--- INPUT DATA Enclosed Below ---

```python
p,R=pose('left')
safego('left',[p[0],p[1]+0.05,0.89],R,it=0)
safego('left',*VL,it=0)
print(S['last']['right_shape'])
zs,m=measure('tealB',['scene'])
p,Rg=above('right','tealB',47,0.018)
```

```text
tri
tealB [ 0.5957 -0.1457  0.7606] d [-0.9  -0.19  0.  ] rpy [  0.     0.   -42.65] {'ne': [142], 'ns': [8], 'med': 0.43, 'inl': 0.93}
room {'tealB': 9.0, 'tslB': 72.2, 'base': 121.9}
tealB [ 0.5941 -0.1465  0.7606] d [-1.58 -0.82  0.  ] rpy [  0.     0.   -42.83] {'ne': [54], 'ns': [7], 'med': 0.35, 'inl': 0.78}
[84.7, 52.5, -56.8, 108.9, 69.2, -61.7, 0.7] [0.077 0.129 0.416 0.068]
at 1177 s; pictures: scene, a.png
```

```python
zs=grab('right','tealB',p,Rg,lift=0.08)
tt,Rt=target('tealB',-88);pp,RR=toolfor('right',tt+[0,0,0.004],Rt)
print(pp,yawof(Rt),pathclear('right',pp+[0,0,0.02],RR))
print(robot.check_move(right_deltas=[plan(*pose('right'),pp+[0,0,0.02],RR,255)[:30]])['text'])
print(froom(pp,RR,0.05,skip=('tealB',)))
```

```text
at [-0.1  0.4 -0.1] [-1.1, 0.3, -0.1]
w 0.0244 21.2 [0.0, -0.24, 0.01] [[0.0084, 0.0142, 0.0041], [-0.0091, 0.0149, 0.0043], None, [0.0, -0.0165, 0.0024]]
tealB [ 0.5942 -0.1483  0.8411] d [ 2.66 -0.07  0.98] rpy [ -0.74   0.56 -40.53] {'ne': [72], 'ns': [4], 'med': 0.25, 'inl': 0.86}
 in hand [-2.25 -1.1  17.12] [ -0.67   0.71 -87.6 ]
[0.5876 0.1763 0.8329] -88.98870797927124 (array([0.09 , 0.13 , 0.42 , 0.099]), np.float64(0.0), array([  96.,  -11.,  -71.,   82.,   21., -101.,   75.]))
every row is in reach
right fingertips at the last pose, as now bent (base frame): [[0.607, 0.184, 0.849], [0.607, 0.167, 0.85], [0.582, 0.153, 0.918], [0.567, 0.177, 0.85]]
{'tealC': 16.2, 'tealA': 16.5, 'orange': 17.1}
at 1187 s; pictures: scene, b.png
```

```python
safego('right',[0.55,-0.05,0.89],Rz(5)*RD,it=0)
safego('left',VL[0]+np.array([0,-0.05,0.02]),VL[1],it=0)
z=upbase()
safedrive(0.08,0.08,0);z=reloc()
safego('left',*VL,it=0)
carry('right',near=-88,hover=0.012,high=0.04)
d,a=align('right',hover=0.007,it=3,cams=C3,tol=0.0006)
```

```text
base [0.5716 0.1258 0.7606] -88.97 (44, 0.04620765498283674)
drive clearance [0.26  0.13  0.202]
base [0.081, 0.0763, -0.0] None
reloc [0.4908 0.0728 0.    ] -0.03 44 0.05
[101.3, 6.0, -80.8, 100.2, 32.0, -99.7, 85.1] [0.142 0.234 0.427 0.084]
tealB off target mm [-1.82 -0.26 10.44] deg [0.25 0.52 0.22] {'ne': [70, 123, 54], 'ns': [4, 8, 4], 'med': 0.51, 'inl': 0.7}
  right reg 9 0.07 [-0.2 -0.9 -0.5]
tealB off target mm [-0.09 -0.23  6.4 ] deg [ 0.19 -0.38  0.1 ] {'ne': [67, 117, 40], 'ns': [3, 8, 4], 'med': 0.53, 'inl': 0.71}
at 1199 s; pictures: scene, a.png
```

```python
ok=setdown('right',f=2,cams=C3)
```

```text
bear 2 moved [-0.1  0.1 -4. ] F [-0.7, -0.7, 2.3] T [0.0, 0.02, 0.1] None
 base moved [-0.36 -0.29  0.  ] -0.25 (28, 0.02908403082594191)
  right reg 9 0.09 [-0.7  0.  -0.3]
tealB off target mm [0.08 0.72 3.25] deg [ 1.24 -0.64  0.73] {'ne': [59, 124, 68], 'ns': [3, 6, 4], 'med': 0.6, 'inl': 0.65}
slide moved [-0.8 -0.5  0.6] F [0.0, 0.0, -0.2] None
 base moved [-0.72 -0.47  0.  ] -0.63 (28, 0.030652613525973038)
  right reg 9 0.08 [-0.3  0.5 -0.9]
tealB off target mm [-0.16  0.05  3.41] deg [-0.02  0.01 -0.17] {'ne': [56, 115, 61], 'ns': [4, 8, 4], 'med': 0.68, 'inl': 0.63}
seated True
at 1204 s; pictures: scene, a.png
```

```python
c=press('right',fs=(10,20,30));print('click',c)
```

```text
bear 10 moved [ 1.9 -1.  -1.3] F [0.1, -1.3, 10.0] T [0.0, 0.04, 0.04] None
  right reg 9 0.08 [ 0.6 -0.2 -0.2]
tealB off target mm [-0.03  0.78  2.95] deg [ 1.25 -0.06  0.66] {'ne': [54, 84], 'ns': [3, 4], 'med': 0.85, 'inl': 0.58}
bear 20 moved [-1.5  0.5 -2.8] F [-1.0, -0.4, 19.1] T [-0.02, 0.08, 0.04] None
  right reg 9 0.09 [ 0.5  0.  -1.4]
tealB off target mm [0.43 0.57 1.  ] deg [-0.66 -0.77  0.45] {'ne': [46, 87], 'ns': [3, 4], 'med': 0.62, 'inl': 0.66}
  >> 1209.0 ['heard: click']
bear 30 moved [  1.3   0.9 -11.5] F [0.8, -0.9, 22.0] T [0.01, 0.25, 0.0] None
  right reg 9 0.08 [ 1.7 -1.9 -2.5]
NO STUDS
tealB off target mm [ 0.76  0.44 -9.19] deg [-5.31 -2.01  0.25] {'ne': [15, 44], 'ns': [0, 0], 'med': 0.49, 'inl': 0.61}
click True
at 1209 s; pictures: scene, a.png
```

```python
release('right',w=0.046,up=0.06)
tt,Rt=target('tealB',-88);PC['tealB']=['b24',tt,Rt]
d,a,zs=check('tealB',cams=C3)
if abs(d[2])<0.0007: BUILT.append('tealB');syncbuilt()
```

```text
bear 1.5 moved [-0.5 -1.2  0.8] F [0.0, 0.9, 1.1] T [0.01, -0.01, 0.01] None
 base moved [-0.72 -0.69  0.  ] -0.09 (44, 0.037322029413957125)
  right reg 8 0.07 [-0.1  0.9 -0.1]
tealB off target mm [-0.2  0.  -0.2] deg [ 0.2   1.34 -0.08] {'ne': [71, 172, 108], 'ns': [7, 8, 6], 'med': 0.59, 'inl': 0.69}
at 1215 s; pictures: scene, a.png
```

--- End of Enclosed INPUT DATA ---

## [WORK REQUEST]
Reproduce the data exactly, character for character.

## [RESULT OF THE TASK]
```python
p,R=pose('left')
safego('left',[p[0],p[1]+0.05,0.89],R,it=0)
safego('left',*VL,it=0)
print(S['last']['right_shape'])
zs,m=measure('tealB',['scene'])
p,Rg=above('right','tealB',47,0.018)
```

```text
tri
tealB [ 0.5957 -0.1457  0.7606] d [-0.9  -0.19  0.  ] rpy [  0.     0.   -42.65] {'ne': [142], 'ns': [8], 'med': 0.43, 'inl': 0.93}
room {'tealB': 9.0, 'tslB': 72.2, 'base': 121.9}
tealB [ 0.5941 -0.1465  0.7606] d [-1.58 -0.82  0.  ] rpy [  0.     0.   -42.83] {'ne': [54], 'ns': [7], 'med': 0.35, 'inl': 0.78}
[84.7, 52.5, -56.8, 108.9, 69.2, -61.7, 0.7] [0.077 0.129 0.416 0.068]
at 1177 s; pictures: scene, a.png
```

```python
zs=grab('right','tealB',p,Rg,lift=0.08)
tt,Rt=target('tealB',-88);pp,RR=toolfor('right',tt+[0,0,0.004],Rt)
print(pp,yawof(Rt),pathclear('right',pp+[0,0,0.02],RR))
print(robot.check_move(right_deltas=[plan(*pose('right'),pp+[0,0,0.02],RR,255)[:30]])['text'])
print(froom(pp,RR,0.05,skip=('tealB',)))
```

```text
at [-0.1  0.4 -0.1] [-1.1, 0.3, -0.1]
w 0.0244 21.2 [0.0, -0.24, 0.01] [[0.0084, 0.0142, 0.0041], [-0.0091, 0.0149, 0.0043], None, [0.0, -0.0165, 0.0024]]
tealB [ 0.5942 -0.1483  0.8411] d [ 2.66 -0.07  0.98] rpy [ -0.74   0.56 -40.53] {'ne': [72], 'ns': [4], 'med': 0.25, 'inl': 0.86}
 in hand [-2.25 -1.1  17.12] [ -0.67   0.71 -87.6 ]
[0.5876 0.1763 0.8329] -88.98870797927124 (array([0.09 , 0.13 , 0.42 , 0.099]), np.float64(0.0), array([  96.,  -11.,  -71.,   82.,   21., -101.,   75.]))
every row is in reach
right fingertips at the last pose, as now bent (base frame): [[0.607, 0.184, 0.849], [0.607, 0.167, 0.85], [0.582, 0.153, 0.918], [0.567, 0.177, 0.85]]
{'tealC': 16.2, 'tealA': 16.5, 'orange': 17.1}
at 1187 s; pictures: scene, b.png
```

```python
safego('right',[0.55,-0.05,0.89],Rz(5)*RD,it=0)
safego('left',VL[0]+np.array([0,-0.05,0.02]),VL[1],it=0)
z=upbase()
safedrive(0.08,0.08,0);z=reloc()
safego('left',*VL,it=0)
carry('right',near=-88,hover=0.012,high=0.04)
d,a=align('right',hover=0.007,it=3,cams=C3,tol=0.0006)
```

```text
base [0.5716 0.1258 0.7606] -88.97 (44, 0.04620765498283674)
drive clearance [0.26  0.13  0.202]
base [0.081, 0.0763, -0.0] None
reloc [0.4908 0.0728 0.    ] -0.03 44 0.05
[101.3, 6.0, -80.8, 100.2, 32.0, -99.7, 85.1] [0.142 0.234 0.427 0.084]
tealB off target mm [-1.82 -0.26 10.44] deg [0.25 0.52 0.22] {'ne': [70, 123, 54], 'ns': [4, 8, 4], 'med': 0.51, 'inl': 0.7}
  right reg 9 0.07 [-0.2 -0.9 -0.5]
tealB off target mm [-0.09 -0.23  6.4 ] deg [ 0.19 -0.38  0.1 ] {'ne': [67, 117, 40], 'ns': [3, 8, 4], 'med': 0.53, 'inl': 0.71}
at 1199 s; pictures: scene, a.png
```

```python
ok=setdown('right',f=2,cams=C3)
```

```text
bear 2 moved [-0.1  0.1 -4. ] F [-0.7, -0.7, 2.3] T [0.0, 0.02, 0.1] None
 base moved [-0.36 -0.29  0.  ] -0.25 (28, 0.02908403082594191)
  right reg 9 0.09 [-0.7  0.  -0.3]
tealB off target mm [0.08 0.72 3.25] deg [ 1.24 -0.64  0.73] {'ne': [59, 124, 68], 'ns': [3, 6, 4], 'med': 0.6, 'inl': 0.65}
slide moved [-0.8 -0.5  0.6] F [0.0, 0.0, -0.2] None
 base moved [-0.72 -0.47  0.  ] -0.63 (28, 0.030652613525973038)
  right reg 9 0.08 [-0.3  0.5 -0.9]
tealB off target mm [-0.16  0.05  3.41] deg [-0.02  0.01 -0.17] {'ne': [56, 115, 61], 'ns': [4, 8, 4], 'med': 0.68, 'inl': 0.63}
seated True
at 1204 s; pictures: scene, a.png
```

```python
c=press('right',fs=(10,20,30));print('click',c)
```

```text
bear 10 moved [ 1.9 -1.  -1.3] F [0.1, -1.3, 10.0] T [0.0, 0.04, 0.04] None
  right reg 9 0.08 [ 0.6 -0.2 -0.2]
tealB off target mm [-0.03  0.78  2.95] deg [ 1.25 -0.06  0.66] {'ne': [54, 84], 'ns': [3, 4], 'med': 0.85, 'inl': 0.58}
bear 20 moved [-1.5  0.5 -2.8] F [-1.0, -0.4, 19.1] T [-0.02, 0.08, 0.04] None
  right reg 9 0.09 [ 0.5  0.  -1.4]
tealB off target mm [0.43 0.57 1.  ] deg [-0.66 -0.77  0.45] {'ne': [46, 87], 'ns': [3, 4], 'med': 0.62, 'inl': 0.66}
  >> 1209.0 ['heard: click']
bear 30 moved [  1.3   0.9 -11.5] F [0.8, -0.9, 22.0] T [0.01, 0.25, 0.0] None
  right reg 9 0.08 [ 1.7 -1.9 -2.5]
NO STUDS
tealB off target mm [ 0.76  0.44 -9.19] deg [-5.31 -2.01  0.25] {'ne': [15, 44], 'ns': [0, 0], 'med': 0.49, 'inl': 0.61}
click True
at 1209 s; pictures: scene, a.png
```

```python
release('right',w=0.046,up=0.06)
tt,Rt=target('tealB',-88);PC['tealB']=['b24',tt,Rt]
d,a,zs=check('tealB',cams=C3)
if abs(d[2])<0.0007: BUILT.append('tealB');syncbuilt()
```

```text
bear 1.5 moved [-0.5 -1.2  0.8] F [0.0, 0.9, 1.1] T [0.01, -0.01, 0.01] None
 base moved [-0.72 -0.69  0.  ] -0.09 (44, 0.037322029413957125)
  right reg 8 0.07 [-0.1  0.9 -0.1]
tealB off target mm [-0.2  0.  -0.2] deg [ 0.2   1.34 -0.08] {'ne': [71, 172, 108], 'ns': [7, 8, 6], 'med': 0.59, 'inl': 0.69}
at 1215 s; pictures: scene, a.png
```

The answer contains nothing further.